Certo, in affermazioni di questo genere c’è una parte di verità, ma il fare sempre “come se io non ci fossi, non c’entrassi, non potessi fare diversamente”, a lungo andare diventa il negare, per ritrovare una più o meno provvisoria tranquillità, quel disagio, quello scarto di cui prima si parlava.
E poi c’è un altro atteggiamento: quello di chi si “sente cattivo”, riconosce il suo male, ma non crede di poterlo superare, e così in un modo paradossale copre la sua responsabilità, perché, proprio mentre la afferma come insuperabile, in fondo, ancora una volta, lui “non c’entra più”: “sono fatto così, mi dispiace, ma io che cosa ci posso fare?”.
È  il modo più sottile, quest’ultimo, con cui l’uomo rifiuta di riconoscere il male che ha dentro; ma tutti questi atteggiamenti portano ad una conseguenza sola: all’impossibilità di riconoscere o di ritrovare una via d’uscita, di riconoscere che solo qualcuno o qualcosa d’altro rispetto a noi può farci superare questo limite della nostra natura di uomini. Noi siamo come una pianta attaccata dai parassiti: non può guarire da sola. Occorre la disinfestazione. Allo stesso modo, di fronte all’esperienza del male, dobbiamo recuperare il coraggio di dire – con le parole del Padre Nostro – “liberaci dal male”, perché da soli, ed anche qui la vita di tutti i giorni ce lo mostra con evidenza, da soli noi non ci riusciamo.
Ma vivere questa esperienza fa sorgere inevitabilmente una domanda: da dove nasce questo male?
Sarebbe presuntuoso pretendere di rispondere ad una domanda che da sempre ha appassionato e fatto soffrire i più grandi ingegni dell’umanità? Per quello che abbiamo detto finora possiamo solo limitarci a rispondere che quest’esperienza che, poco o tanto a tutti tocca di vivere, è radicata in qualcosa di misterioso che è dentro il cuore dell’uomo. La tradizione cristiana ha chiamato questo “qualcosa”, il peccato originale ed ha cercato di descriverlo (cfr. Genesi 3): chi legge con intelligenza e disponibilità il racconto biblico del peccato originale si accorge facilmente di come esso non sia una “favoletta per bambini”, ma la descrizione di atteggiamenti e motivi essenziali alla vita di tutti gli uomini -noi compresi- ed attraverso questa narrazione difficile e complessa è come possibile intuire il come si sia radicata nel cuore dell’uomo la realtà del male, anche se di fronte a questa domanda è impossibile rispondere esaurientemente, capire tutto come si capisce tutto di un teorema di matematica.
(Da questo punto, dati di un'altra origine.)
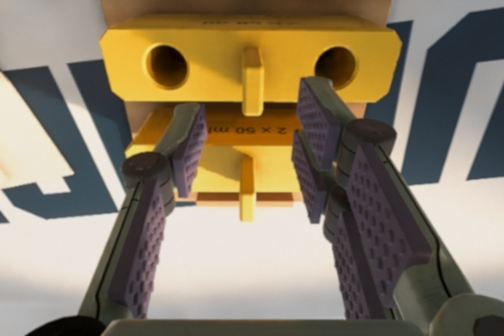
Comunque rimane un fatto incontestabile: il senso del peccato, della propria fragilità e sproporzione, è la via per cui l’uomo incontra il Dio cristiano.
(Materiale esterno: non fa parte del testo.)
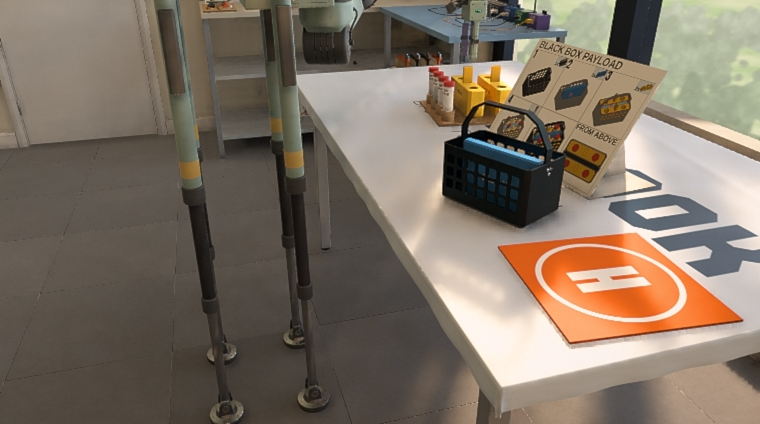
E’ proprio questo che gli fa guardare con stupore, con appassionata devozione, l’annuncio che Dio è diventato uomo per aiutare il cammino di questa fragilità. E’ la scoperta che Dio è “Dives in misericordia”, ricco di misericordia, è la scoperta che Cristo arriva come un amico atteso, anche là dove io non penserei né vorrei.